AIM: The aim of the experiment was to prepare three different polymers, namely nylon 66, Agar Gel and slime, being able to differentiate between the configuration and analysis among the three structures, noting the physical characteristics of each polymer and the chemical reactions that occur during the formation of the polymer.
Pre- lab questions
1. Is Nylon 66 a step or chain – growth polymer? Define both types of polymerization in your answer. Nylon 66 is a step-growth polymer
Step-growth polymerization, also known as condensation polymerization, eliminates one small molecule when two monomer units are joined together. Chain-growth polymerization, also known as addition polymerization, joins monomer units without loss of atoms. (Blackman et al. 2012)

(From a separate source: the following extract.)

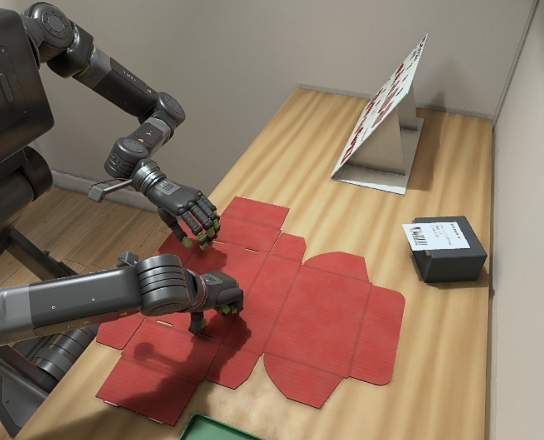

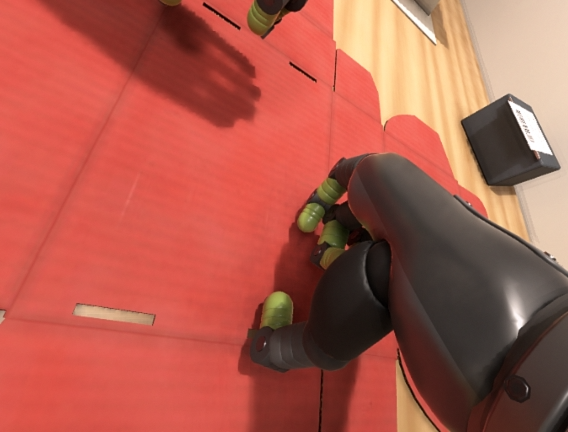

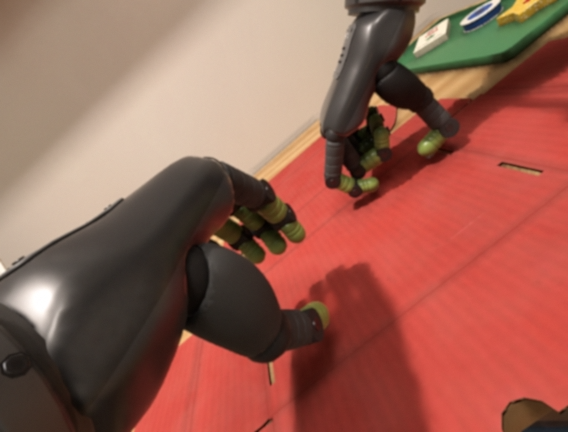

2. Draw the repeat unit in polyvinyl alcohol (PVA)
3. What do you understand by the term ‘cross-link’? Draw the structure of slime and circle the cross-links. Cross-links refer to the bonds formed when polymer chains are joined together.
Figure 1: Borax forming slime (Source: www.gcsescience.com)
4. Name a biopolymer and identify its monomer unit(s).
Cellulose is a biopolymer formed from joining monomers of glucose.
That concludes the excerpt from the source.